Monday, Jun. 16, 1952
Present for the Vatican
In a small auditorium of Rome's Pontifical Institute of Christian Archaeology, New York's Cardinal Spellman stood last week before 200 assembled notables to dedicate an impressive gift. Everyone on hand knew the value of the 100,000 photographs and 500,000 duplicate catalogue cards that had come from the U.S. "It is," said one Vatican scholar, "just as if an encyclopedia had never existed before, and the first encyclopedia had just been issued." The gift the cardinal was presenting: a complete copy of Princeton's massive Index of Christian Art.
The original index, still at Princeton, was begun back in 1917, when Charles Rufus Morey, assistant professor of art and archaeology, started searching for a way to make a permanent record of Christian art. This seemed a hopelessly ambitious scheme, for it meant listing every published example of early Christian art, describing it, compiling opinions on its date and meaning, and finally cataloguing it with a photograph. Scholars felt the need for such an index, but, says Professor Morey, "only we were fools enough to get on with it."
A kindly, dedicated man, Morey at first limited himself to the first seven centuries of the Christian era. Later, he decided to include works of art up to 1200, finally raised his sights to 1400. The index not only had to cover every illustration--sculpture, frescoes, paintings, coins, medals, tapestries--inspired by the Bible, but also those based on the lives of the saints, the writings of the church fathers, and the history of the church.
In spite of its 500,000 cards, the index is still not complete. In one day, a staff member may have to catalogue an 6th century statue, a 6th century painting, a 9th century illuminated manuscript, a 4th century funeral slab. He may have to catalogue each work in several different ways--by character, by scene (e.g., Christ teaching), by object (e.g., Solomon's Temple). Finally, he has to enter his information on one of 16 different types of cards--grey for textiles, brown for leather, white for sculpture, etc.

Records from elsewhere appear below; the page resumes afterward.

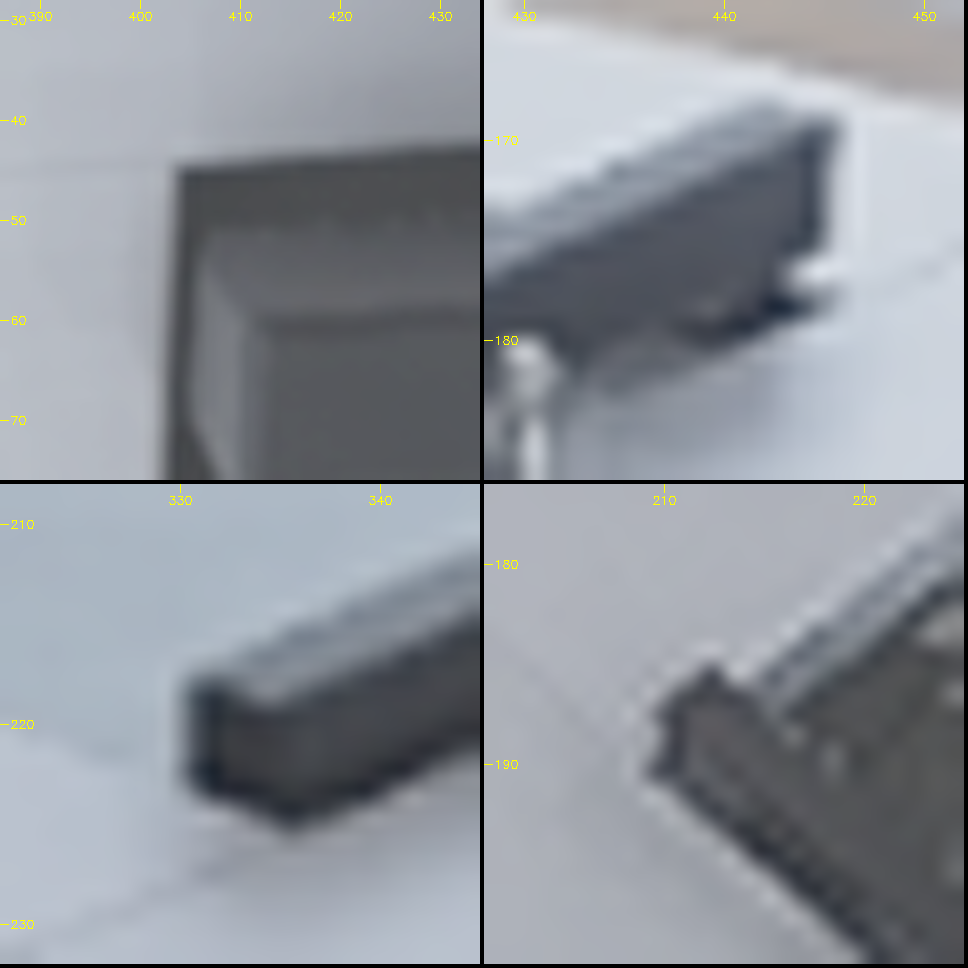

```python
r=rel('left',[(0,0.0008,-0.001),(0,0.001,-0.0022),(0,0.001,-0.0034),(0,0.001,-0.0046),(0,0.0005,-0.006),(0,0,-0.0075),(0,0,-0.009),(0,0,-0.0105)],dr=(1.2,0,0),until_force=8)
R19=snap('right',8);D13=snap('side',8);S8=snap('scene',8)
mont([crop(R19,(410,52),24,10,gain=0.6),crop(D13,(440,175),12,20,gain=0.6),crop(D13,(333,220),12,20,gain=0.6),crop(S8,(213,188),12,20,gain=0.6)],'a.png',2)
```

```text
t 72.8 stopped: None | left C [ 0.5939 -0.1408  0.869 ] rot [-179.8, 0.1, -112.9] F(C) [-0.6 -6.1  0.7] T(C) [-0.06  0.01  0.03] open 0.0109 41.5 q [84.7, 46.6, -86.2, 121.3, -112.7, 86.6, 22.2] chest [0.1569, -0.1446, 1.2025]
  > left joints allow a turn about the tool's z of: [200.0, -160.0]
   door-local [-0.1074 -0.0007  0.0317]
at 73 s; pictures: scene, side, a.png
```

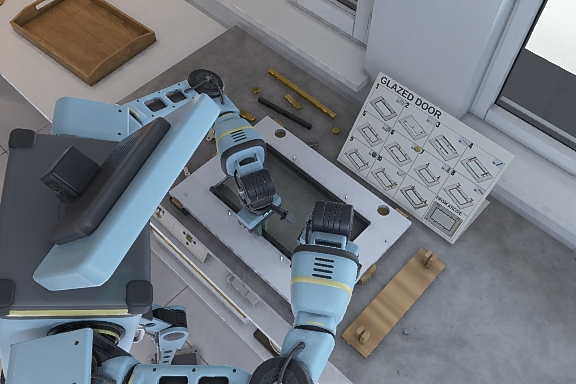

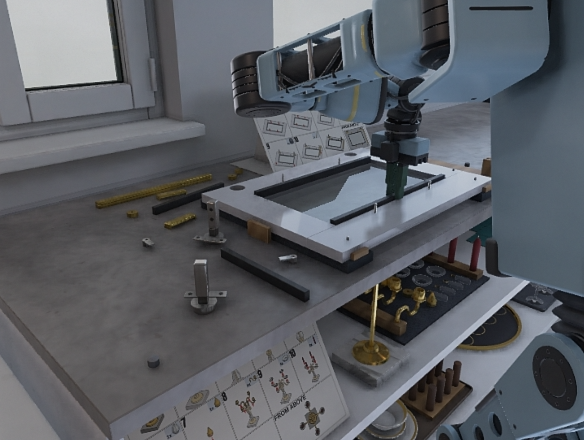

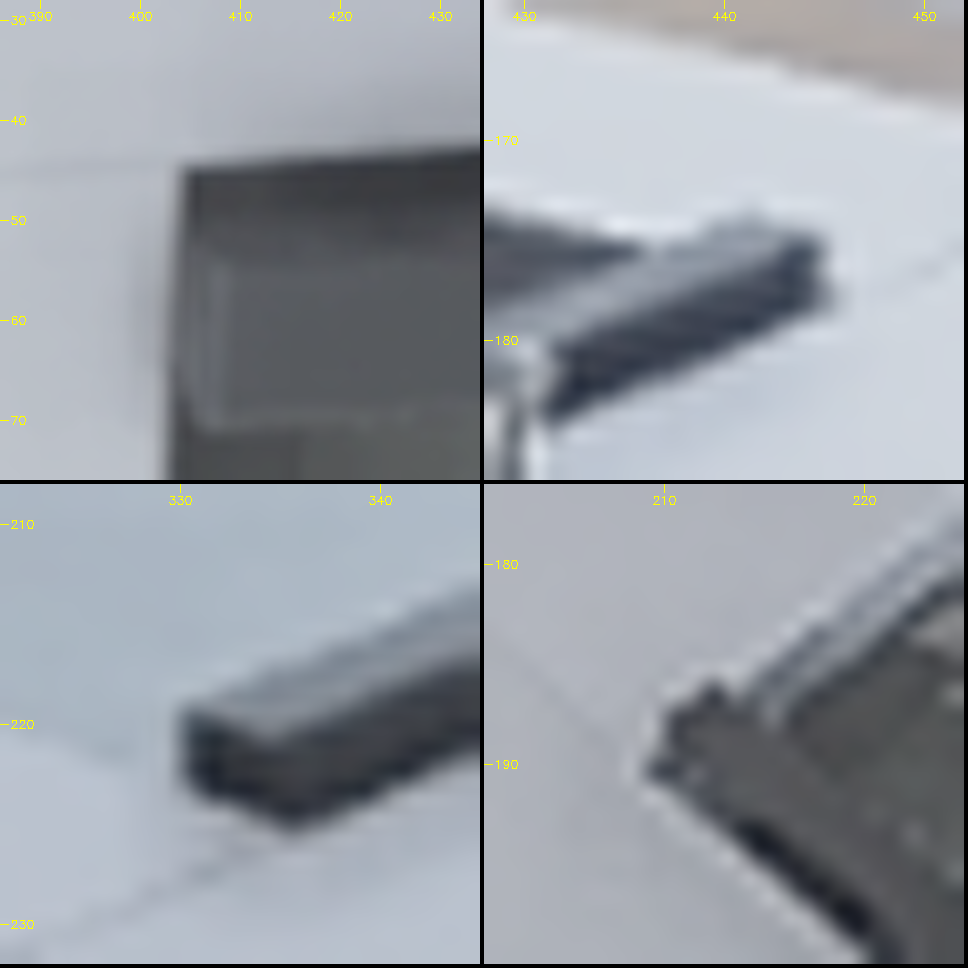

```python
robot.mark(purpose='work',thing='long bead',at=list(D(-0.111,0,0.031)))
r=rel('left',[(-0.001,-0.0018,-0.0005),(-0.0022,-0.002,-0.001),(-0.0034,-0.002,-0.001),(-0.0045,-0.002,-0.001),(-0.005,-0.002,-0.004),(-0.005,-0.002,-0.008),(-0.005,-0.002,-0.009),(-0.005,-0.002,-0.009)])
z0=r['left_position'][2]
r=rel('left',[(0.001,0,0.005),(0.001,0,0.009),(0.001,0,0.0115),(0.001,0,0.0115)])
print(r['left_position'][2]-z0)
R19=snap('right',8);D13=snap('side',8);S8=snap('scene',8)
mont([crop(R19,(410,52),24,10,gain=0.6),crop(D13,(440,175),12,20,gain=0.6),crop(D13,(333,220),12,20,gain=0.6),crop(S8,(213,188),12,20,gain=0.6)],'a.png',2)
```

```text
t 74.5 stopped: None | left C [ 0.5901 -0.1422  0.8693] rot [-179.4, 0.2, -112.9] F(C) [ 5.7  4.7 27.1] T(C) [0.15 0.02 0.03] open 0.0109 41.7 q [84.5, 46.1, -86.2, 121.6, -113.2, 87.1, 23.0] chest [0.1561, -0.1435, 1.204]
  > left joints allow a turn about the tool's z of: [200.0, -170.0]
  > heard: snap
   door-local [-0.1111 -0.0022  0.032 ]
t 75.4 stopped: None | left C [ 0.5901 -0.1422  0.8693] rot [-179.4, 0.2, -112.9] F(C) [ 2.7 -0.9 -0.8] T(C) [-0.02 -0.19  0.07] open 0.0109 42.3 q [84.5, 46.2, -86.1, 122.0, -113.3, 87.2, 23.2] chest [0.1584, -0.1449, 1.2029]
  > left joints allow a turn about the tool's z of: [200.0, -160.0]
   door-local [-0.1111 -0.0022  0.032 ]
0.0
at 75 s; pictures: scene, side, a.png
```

After 35 years, Professor Emeritus Morey, now 74, has come close to realizing an old dream: giving scholars a chance to see all the examples of art on any particular subject almost at a glance. Where-ever complete copies of the index exist--at Princeton, and at Dumbarton Oaks--U.S. scholars have been able to do in one day research that would once have taken months. Now, with a third copy safely installed in Rome through funds raised by Cardinal Spellman, European scholars are at last able to do the same.